The mode of inhibition of oxidative phosphorylation by efrapeptin (A23871): Measurement of substrate effects on rates of inactivation by a tight-binding inhibitor

Abstract

Equations are derived for predicting the effects of substrate concentration on the inactivation rate constants of tight-binding competitive and uncompetitive inhibitors. These relationships are used to study the inhibition of mitochondrial oxidative phosphorylation by efrapeptin. The results show that the apparent rate constant for efrapeptin inactivation of ATP synthesis decreases with increase in phosphate concentration. The reciprocal of the observed rate constant varies linearly with changes in the level of phosphate as predicted for a competitive inhibitor. The concentrations of ADP during ATP synthesis and of ATP during ATP hydrolysis, on the other hand, have no effect on the rate of inactivation by efrapeptin. This is in contrast to previous observations that adenine nucleotide substrates influence the level of efrapeptin bound at equilibrium (R. L. Cross, and W. E. Kohlbrenner, 1978, J. Biol. Chem. 253, 4865–4873) . The results suggest that efrapeptin interacts primarily at the phosphate binding site and that adenine nucleotides may influence equilibrium binding of efrapeptin by affecting the rate of dissociation of the inhibitor. Studies of efrapeptin inhibition of ATP synthesis under pseudo-first-order conditions show that the onset of inhibition is first order with respect to efrapeptin.
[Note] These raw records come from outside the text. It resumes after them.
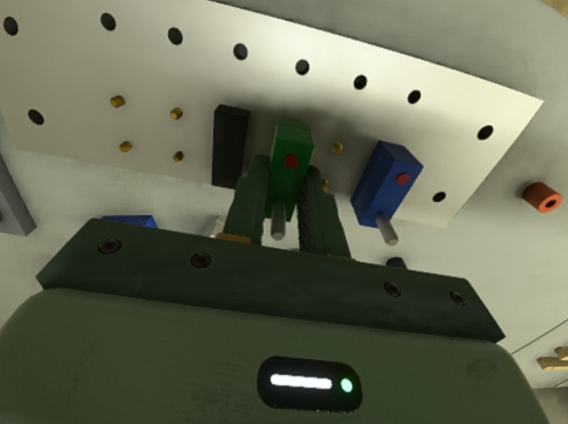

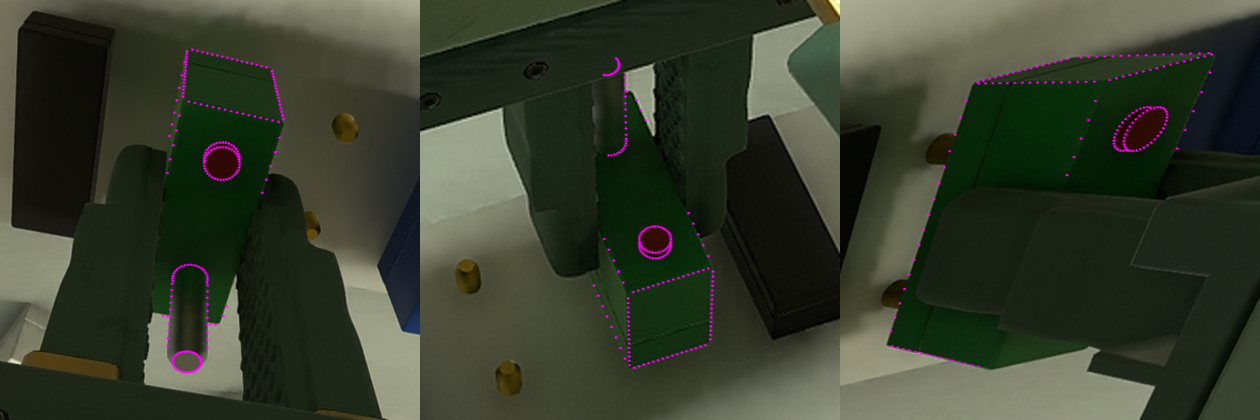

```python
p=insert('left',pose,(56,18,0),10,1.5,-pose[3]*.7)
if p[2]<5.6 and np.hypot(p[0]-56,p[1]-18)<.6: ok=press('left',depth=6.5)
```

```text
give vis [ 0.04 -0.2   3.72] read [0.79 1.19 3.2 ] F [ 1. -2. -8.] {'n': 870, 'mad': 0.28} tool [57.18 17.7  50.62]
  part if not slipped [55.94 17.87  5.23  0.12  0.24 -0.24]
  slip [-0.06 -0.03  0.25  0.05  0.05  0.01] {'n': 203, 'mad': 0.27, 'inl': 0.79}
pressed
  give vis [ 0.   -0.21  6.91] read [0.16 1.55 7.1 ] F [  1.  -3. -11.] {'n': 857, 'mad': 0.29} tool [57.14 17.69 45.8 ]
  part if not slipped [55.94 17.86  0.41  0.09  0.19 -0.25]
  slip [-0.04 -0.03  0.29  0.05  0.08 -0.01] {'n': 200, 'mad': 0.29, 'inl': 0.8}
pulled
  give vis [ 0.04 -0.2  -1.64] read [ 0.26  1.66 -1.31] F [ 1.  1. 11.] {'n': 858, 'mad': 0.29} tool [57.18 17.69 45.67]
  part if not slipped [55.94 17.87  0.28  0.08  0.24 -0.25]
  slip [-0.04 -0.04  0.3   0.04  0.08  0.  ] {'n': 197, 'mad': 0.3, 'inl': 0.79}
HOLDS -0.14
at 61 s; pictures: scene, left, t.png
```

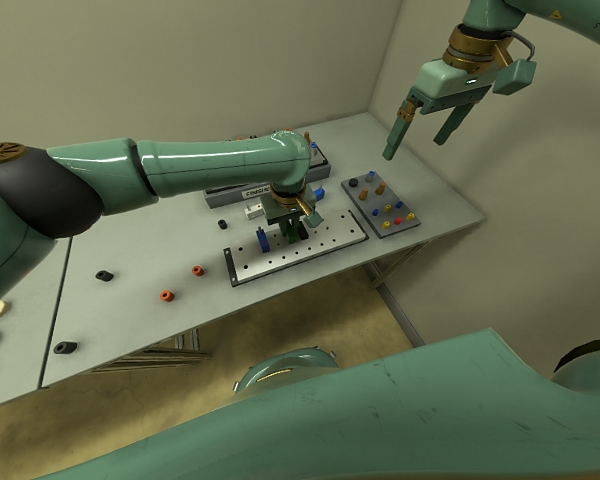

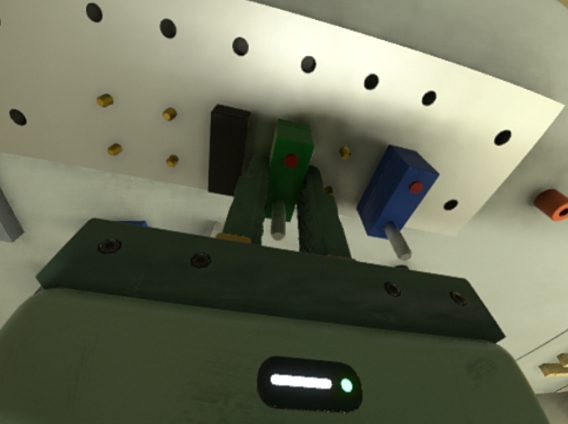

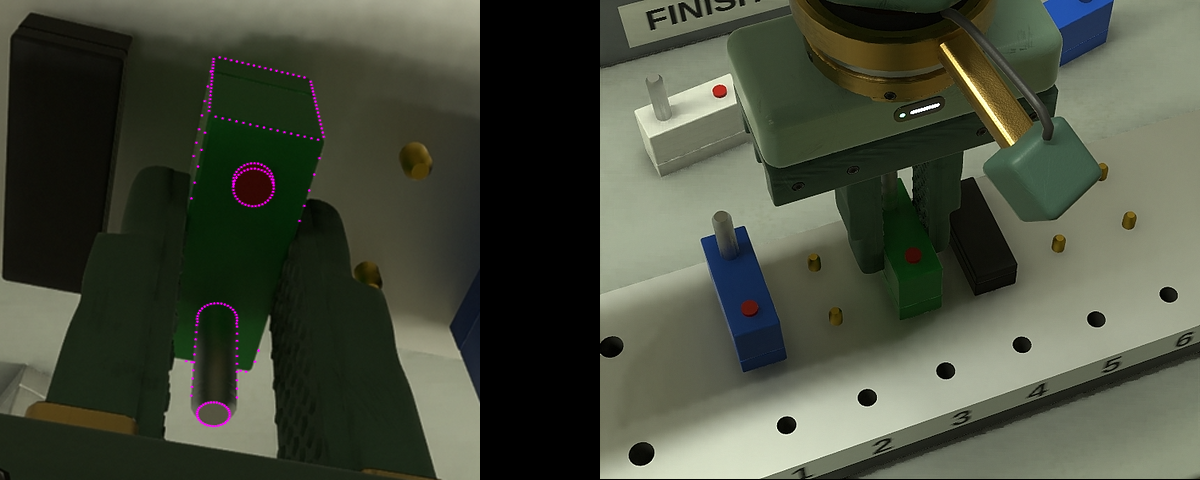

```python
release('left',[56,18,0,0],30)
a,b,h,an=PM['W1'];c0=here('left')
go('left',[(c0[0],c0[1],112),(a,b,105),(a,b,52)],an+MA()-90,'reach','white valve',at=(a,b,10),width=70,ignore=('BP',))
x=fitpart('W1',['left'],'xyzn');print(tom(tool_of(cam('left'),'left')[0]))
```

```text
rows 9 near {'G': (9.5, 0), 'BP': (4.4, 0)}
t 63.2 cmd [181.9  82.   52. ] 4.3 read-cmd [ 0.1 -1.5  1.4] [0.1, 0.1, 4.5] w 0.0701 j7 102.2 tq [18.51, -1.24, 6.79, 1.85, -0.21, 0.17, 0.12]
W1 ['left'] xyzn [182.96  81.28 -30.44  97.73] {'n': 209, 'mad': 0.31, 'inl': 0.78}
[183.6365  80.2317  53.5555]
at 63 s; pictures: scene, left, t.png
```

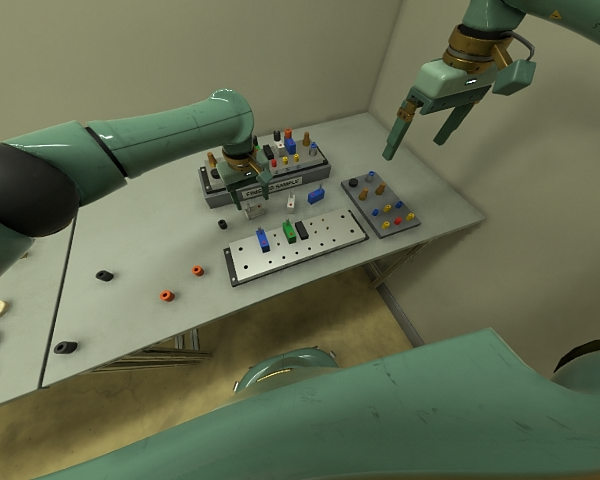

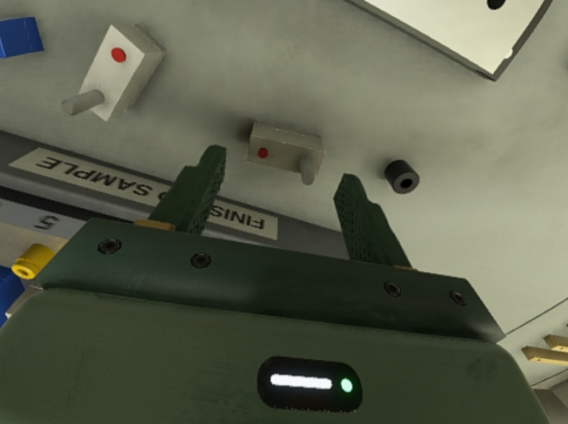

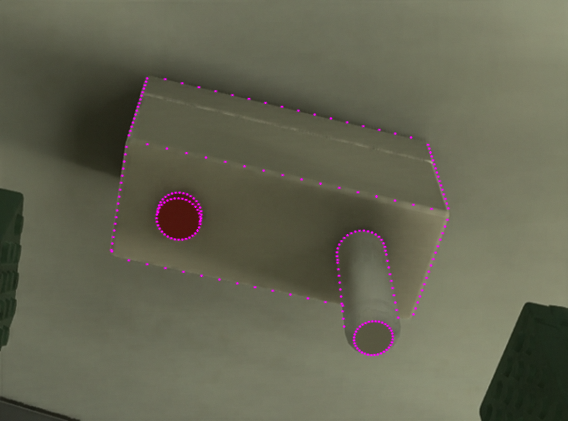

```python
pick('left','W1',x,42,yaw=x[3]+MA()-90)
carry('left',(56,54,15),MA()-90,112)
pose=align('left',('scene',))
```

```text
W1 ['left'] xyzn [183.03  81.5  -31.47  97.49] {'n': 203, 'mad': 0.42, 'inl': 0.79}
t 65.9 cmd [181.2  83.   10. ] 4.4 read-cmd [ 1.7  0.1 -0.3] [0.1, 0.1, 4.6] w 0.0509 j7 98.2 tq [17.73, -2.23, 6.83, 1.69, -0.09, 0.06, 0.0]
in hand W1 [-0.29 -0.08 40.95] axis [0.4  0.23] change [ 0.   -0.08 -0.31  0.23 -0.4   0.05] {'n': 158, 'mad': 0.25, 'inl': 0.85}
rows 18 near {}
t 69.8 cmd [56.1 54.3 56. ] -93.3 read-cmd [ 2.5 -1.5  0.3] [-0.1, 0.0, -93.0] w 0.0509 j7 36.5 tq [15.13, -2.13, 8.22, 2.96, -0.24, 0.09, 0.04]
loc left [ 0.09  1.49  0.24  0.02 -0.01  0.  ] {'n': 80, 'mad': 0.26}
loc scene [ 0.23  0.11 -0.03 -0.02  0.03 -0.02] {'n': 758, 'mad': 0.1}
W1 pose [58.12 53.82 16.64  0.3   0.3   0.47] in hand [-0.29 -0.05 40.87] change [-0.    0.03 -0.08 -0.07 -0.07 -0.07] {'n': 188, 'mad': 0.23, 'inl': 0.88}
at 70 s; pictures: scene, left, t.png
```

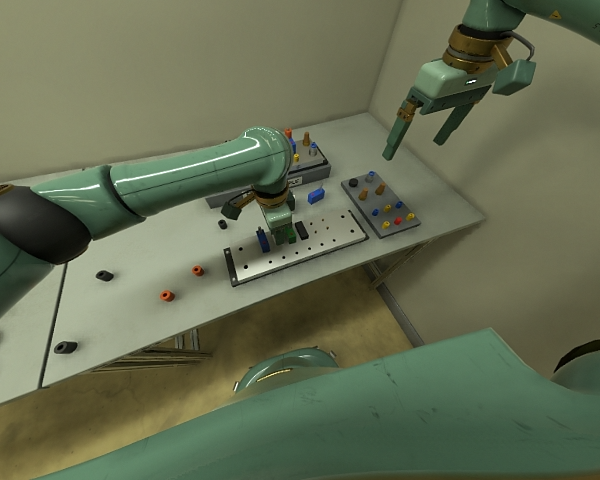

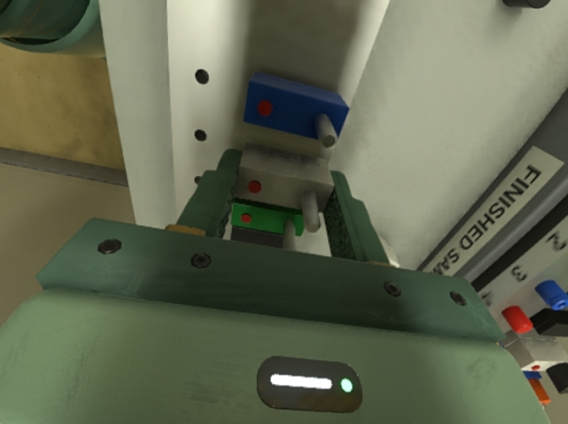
The maximum apparent rate constant for efrapeptin binding, obtained by extrapolation to zero phosphate concentration, is 1.5 × 10 5 m −1 s −1. Also described is a computer program for calculating the concentrations of complexes formed in a mixture of interacting species. The program may be used for most multiple-equilibrium calculations and permits the estimation of the levels of protonated complexes at any pH. The program was used to select Mg 2+ concentrations which ensure that a large and relatively constant fraction of added ADP is present as MgADP. In the range of phosphate and ADP concentrations commonly used in studies of oxidative phosphorylation a 3 m m excess of Mg 2+ relative to ADP was found sufficient to maintain high levels of MgADP at pH 8.0.